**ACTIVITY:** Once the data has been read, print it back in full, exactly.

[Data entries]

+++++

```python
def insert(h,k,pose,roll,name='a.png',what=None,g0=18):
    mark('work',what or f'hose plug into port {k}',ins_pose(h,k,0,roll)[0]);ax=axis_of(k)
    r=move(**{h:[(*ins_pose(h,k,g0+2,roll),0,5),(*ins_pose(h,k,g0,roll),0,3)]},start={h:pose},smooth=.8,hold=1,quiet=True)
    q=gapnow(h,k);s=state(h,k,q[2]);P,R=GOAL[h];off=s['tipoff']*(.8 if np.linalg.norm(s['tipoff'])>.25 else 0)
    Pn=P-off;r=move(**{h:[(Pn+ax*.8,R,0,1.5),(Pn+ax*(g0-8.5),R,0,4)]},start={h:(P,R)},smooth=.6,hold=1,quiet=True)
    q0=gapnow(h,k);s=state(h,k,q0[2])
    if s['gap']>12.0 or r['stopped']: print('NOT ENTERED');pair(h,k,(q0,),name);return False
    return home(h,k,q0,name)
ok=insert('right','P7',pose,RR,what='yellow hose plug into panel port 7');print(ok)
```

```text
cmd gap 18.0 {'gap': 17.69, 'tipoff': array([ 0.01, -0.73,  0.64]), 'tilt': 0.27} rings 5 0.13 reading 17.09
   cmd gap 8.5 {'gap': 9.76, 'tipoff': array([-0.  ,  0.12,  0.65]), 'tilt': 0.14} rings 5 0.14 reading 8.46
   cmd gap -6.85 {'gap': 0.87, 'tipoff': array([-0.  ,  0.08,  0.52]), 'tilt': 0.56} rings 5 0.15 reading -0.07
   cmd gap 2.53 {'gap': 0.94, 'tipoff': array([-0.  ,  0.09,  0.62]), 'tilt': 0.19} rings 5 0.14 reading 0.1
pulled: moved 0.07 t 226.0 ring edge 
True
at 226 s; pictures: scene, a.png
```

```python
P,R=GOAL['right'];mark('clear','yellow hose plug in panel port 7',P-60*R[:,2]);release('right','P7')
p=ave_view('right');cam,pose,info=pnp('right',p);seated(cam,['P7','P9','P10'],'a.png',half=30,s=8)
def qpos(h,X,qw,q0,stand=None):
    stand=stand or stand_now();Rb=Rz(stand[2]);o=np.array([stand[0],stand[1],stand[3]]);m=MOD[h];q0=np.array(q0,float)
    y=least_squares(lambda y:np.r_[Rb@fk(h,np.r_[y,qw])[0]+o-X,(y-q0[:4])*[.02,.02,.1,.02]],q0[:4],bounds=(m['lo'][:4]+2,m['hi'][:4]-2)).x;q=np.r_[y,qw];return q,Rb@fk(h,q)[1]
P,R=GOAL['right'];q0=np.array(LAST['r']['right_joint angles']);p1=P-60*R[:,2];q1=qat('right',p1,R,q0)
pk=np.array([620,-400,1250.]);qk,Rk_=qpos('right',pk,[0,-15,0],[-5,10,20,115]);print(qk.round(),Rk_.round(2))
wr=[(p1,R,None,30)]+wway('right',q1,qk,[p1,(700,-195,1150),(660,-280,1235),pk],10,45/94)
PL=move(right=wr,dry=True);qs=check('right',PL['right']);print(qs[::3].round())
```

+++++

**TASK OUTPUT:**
```python
def insert(h,k,pose,roll,name='a.png',what=None,g0=18):
    mark('work',what or f'hose plug into port {k}',ins_pose(h,k,0,roll)[0]);ax=axis_of(k)
    r=move(**{h:[(*ins_pose(h,k,g0+2,roll),0,5),(*ins_pose(h,k,g0,roll),0,3)]},start={h:pose},smooth=.8,hold=1,quiet=True)
    q=gapnow(h,k);s=state(h,k,q[2]);P,R=GOAL[h];off=s['tipoff']*(.8 if np.linalg.norm(s['tipoff'])>.25 else 0)
    Pn=P-off;r=move(**{h:[(Pn+ax*.8,R,0,1.5),(Pn+ax*(g0-8.5),R,0,4)]},start={h:(P,R)},smooth=.6,hold=1,quiet=True)
    q0=gapnow(h,k);s=state(h,k,q0[2])
    if s['gap']>12.0 or r['stopped']: print('NOT ENTERED');pair(h,k,(q0,),name);return False
    return home(h,k,q0,name)
ok=insert('right','P7',pose,RR,what='yellow hose plug into panel port 7');print(ok)
```

```text
cmd gap 18.0 {'gap': 17.69, 'tipoff': array([ 0.01, -0.73,  0.64]), 'tilt': 0.27} rings 5 0.13 reading 17.09
   cmd gap 8.5 {'gap': 9.76, 'tipoff': array([-0.  ,  0.12,  0.65]), 'tilt': 0.14} rings 5 0.14 reading 8.46
   cmd gap -6.85 {'gap': 0.87, 'tipoff': array([-0.  ,  0.08,  0.52]), 'tilt': 0.56} rings 5 0.15 reading -0.07
   cmd gap 2.53 {'gap': 0.94, 'tipoff': array([-0.  ,  0.09,  0.62]), 'tilt': 0.19} rings 5 0.14 reading 0.1
pulled: moved 0.07 t 226.0 ring edge 
True
at 226 s; pictures: scene, a.png
```

```python
P,R=GOAL['right'];mark('clear','yellow hose plug in panel port 7',P-60*R[:,2]);release('right','P7')
p=ave_view('right');cam,pose,info=pnp('right',p);seated(cam,['P7','P9','P10'],'a.png',half=30,s=8)
def qpos(h,X,qw,q0,stand=None):
    stand=stand or stand_now();Rb=Rz(stand[2]);o=np.array([stand[0],stand[1],stand[3]]);m=MOD[h];q0=np.array(q0,float)
    y=least_squares(lambda y:np.r_[Rb@fk(h,np.r_[y,qw])[0]+o-X,(y-q0[:4])*[.02,.02,.1,.02]],q0[:4],bounds=(m['lo'][:4]+2,m['hi'][:4]-2)).x;q=np.r_[y,qw];return q,Rb@fk(h,q)[1]
P,R=GOAL['right'];q0=np.array(LAST['r']['right_joint angles']);p1=P-60*R[:,2];q1=qat('right',p1,R,q0)
pk=np.array([620,-400,1250.]);qk,Rk_=qpos('right',pk,[0,-15,0],[-5,10,20,115]);print(qk.round(),Rk_.round(2))
wr=[(p1,R,None,30)]+wway('right',q1,qk,[p1,(700,-195,1150),(660,-280,1235),pk],10,45/94)
PL=move(right=wr,dry=True);qs=check('right',PL['right']);print(qs[::3].round())
```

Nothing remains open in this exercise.